On the other hand, let’s suppose that the subsidy proposal would work to make the plants attractive to a buyer who continued operating them. This would still put FirstEnergy’s customers on the losing end of the deal.

FirstEnergy has also told Ohio legislators that the Davis-Besse and Perry plants reduce customers’ bills by $177 million per year, according to an independent consultant’s study. But recall that the scheme to keep the plants operating will cost customers at least $300 million per year. Even assuming the study is accurate and that all the benefits accrue only to FirstEnergy customers, the company is asking its customers to pay it $300 for every $177 worth of value they receive. That’s obviously a raw deal.

FirstEnergy has also staked its case on the need to save 1,420 jobs at the nuclear plants and about 3,000 other jobs that it claims the plants help support. Yet again, the company fails to consider the fact that higher electricity prices will force other businesses to lay off workers, cut back on hours or hold off on hiring new people.

This is especially true of manufacturing companies that tend to use large amounts of electricity. The Ohio Manufacturers Association estimates that the nuclear subsidies would cost a “medium” manufacturer approximately $43,000 per year and an “extra-large” manufacturer approximately $5.7 million per year, every year for at least 16 years.

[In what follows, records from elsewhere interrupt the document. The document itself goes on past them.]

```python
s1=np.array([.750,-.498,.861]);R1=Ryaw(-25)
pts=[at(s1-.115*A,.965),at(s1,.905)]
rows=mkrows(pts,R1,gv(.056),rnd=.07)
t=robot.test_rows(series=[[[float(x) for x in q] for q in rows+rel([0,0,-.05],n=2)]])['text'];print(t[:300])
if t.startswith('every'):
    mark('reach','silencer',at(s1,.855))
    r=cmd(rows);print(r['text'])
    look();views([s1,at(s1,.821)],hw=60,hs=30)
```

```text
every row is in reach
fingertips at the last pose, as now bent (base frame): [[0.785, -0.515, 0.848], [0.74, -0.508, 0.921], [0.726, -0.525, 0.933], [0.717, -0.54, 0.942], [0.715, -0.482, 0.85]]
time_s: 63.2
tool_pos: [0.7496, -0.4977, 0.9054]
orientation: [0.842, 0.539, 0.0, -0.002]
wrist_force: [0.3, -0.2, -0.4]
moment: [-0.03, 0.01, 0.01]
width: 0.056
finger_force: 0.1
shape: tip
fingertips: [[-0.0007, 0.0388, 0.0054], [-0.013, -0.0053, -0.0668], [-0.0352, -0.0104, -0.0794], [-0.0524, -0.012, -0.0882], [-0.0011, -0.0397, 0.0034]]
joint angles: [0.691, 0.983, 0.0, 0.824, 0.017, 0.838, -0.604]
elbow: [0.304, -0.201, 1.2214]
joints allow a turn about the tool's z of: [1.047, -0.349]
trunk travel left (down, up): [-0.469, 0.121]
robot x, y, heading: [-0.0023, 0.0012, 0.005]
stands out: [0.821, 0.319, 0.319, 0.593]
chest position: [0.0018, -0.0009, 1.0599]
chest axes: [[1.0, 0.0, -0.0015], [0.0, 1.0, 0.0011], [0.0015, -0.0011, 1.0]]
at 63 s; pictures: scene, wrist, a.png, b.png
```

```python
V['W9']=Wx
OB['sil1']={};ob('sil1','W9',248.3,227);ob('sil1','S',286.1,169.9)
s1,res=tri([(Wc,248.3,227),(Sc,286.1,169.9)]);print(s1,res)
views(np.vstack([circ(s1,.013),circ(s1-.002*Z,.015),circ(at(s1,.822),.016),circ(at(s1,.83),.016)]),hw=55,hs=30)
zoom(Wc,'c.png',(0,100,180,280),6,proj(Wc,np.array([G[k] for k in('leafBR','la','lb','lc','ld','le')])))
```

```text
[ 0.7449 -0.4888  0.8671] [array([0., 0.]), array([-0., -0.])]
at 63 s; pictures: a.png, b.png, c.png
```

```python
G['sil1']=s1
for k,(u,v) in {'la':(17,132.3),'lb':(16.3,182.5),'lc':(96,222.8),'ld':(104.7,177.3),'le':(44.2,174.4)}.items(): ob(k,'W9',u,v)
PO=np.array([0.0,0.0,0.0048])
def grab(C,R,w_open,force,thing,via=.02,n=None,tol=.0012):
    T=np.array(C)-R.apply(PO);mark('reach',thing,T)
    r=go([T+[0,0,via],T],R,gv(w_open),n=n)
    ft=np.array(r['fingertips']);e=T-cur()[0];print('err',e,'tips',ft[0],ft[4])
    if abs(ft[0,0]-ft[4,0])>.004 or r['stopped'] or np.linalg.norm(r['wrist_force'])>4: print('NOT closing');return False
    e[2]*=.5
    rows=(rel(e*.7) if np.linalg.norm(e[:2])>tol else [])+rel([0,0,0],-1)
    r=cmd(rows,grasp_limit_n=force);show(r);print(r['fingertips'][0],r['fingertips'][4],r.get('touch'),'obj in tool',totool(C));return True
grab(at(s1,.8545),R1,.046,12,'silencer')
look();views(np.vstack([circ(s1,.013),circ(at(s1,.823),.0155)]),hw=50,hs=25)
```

The Buckeye Institute recently studied a similar state subsidy for renewable energy and found that artificially raising electricity prices by just a few percentage points would reduce employment in Ohio by tens of thousands of jobs over the next decade. The nuclear subsidy is very similar and is expected to have similar effects — lost wealth and job creation.

Although propping up the nuclear plants would preserve some jobs and economic benefits, those benefits pale in comparison to the hit that your pocketbook — and maybe even your paycheck — would take if the plan goes into effect. The same is true for the thousands of other families who get their electricity from FirstEnergy.

“Subsidies are contagious,” electricity market auditor Joseph Bowring stated after these nuclear proposals began to appear. His warning proved prescient, and Ohio caught the bug. Now, we should be the first state to cure the nation of this contagion by denying the ZEN program.

Nichols is the strategic partnerships officer at The Buckeye Institute.